С того самого, за столом у царя, часа и практически на целых два десятка лет сделался Бестужев дипломатом. Он стажировался в Берлине, был чиновником при русаком посольстве на Утрехтском конгрессе, а в 1713 году, сумев заручиться расположением ганноверского курфюрста Георга, был, к вящей радости русского императора, причислен к ганноверскому двору в чине камер-юнкера. После восшествия Георга I на английский престол Бестужев-Рюмин от новоиспечённого короля был послан министром в Россию. В последующие годы служил он в Митаве, а также сумел, теперь уже посланником, навестить любезный сердцу Копенгаген; после непродолжительного и не отмеченного удачей периода пребывания в английской столице получил назначение послом в Гаагу, а затем чрезвычайным посланником в Гамбург.
Сколько пришлось ему поездить, сколько довелось повидать городов, рек, созвездий и людей, прежде чем сделалась очевидной, то есть понятой на шкуре, а вовсе не умозрительно, та нехитрая и вместе с тем скорбная истина, что счастья нет нигде. Даже не соприкасаясь с Россией, которую втайне склонен был считать причиной исторических, политических да и просто бытовых несчастий своего народа, Бестужев не почувствовал какого-то заметного притока счастья, этой зыбкой и зачастую эфемерной субстанции.

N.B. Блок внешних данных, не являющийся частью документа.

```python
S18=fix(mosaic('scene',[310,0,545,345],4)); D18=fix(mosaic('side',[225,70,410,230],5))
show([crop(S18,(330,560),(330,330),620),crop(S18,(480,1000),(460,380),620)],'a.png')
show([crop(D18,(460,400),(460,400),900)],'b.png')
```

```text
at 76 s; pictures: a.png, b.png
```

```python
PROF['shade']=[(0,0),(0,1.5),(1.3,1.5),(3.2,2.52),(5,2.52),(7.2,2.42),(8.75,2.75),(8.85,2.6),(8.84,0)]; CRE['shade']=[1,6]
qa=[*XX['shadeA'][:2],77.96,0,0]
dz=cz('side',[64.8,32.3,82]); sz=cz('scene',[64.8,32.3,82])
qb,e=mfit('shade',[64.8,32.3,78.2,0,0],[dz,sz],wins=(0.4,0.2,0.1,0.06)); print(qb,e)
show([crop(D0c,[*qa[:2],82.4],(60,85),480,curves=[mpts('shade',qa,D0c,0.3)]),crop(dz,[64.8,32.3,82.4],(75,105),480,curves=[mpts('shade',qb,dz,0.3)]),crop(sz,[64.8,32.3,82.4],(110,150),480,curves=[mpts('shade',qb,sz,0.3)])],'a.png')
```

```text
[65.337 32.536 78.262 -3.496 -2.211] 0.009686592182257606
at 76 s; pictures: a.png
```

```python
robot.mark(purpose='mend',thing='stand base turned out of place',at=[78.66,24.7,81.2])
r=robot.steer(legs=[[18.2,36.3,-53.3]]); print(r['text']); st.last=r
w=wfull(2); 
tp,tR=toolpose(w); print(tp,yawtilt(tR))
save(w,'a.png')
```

К полувековому своему дню рождения занёс он в дневник несколько обнажённых до буквализма строк, из которых выходило, что всего-то и различий меж Россией и приличными странами, что в одежде да языке. Ну, в кулак, допустим, за русскими пределами не сморкаются. Вот, собственно, и всё. В остальном же, где бы человек ни жил, везде ему худо, хотя в каждой стране худо по-своему. С такими вот невесёлыми мыслями, обрюзгший и втайне ожесточившийся против мира, решительно не желавшего сделаться созвучным эдему, возвратился Бестужев в свою посконную, где с подачи Бирона занял место напрасно обезглавленного Волынского[66]
. И только он начал было осматриваться, приспосабливая сознание и глазной хрусталик к настолько забытому, что как бы совершенно новому для себя ландшафту, только принялся заводить полезные знакомства и вербовать клевретов, как Бирон оказался низвергнут[67]. И как это водится при всяком дворе, бироновское падение инициировало среди высшего эшелона форменный обвал, сообразуясь с близостью людей к низложенному хозяину. Получалось, что чем ближе, тем большим оказывалось возмездие. Бестужева приговорили к смертной казни, однако энергичное вмешательство отца да едва ощутимая, поначалу как бы всего только подразумеваемая благосклонность новоявленной императрицы позволили избежать смерти. Дипломат, как и водится в этой профессии, зело струсил, навалил, так сказать, полные штаны, но где-то в звенящей небесной лазури было сказано по его поводу: «Не время ещё», — и ангелы заторопились, передавая друг другу как эстафету: «Не время... ещё не время... не пришло время ещё...» Бледный, тщательно выбритый, постаревший, внешне казавшийся собранным и мужественным, хотя в душе изрядно поверженный, заковылял опальный дипломат, как это принято, подобру-поздорову...Покинув столицу, Бестужев решил отсидеться в подмосковном селе, среди свежего воздуха, молока и ядрёных девок, для которых дипломат сделался решительно не опасен.
День да ночь — сутки прочь, и ещё день — прочь, и ещё прочь, а тут остывшая от сумбурного взятия трона Елизавета вспомнила и про Бестужева. Отставной дипломат профессионально и даже лихо воспользовался предоставленной возможностью: легко разыграл с подачи императрицы этакую двухходовку и, миновав пост генерал-почт-директора, сделался вице-канцлером, получив, таким образом, в своё почти полное распоряжение внешние сношения империи. Исподволь обнаруживший, что не прежний дипломатический опыт, не знание языков и даже не умение держать язык за зубами, но мифическая преданность «курсу петровских реформ» привлекли в нём Елизавету, Бестужев сделался шумливым сторонником покойного императора, что встречало у императрицы откровенную радость.
Бестужев со временем даже и сам принялся верить, что в некотором смысле и вправду можно считать его приверженцем наступательной внешней политики, свойственной периоду петровского правления. А уж если он сам в это верил, то почему бы и другим не поверить, тем более женщине, будь она хоть императрицей, хоть ещё кем — это уже не важно.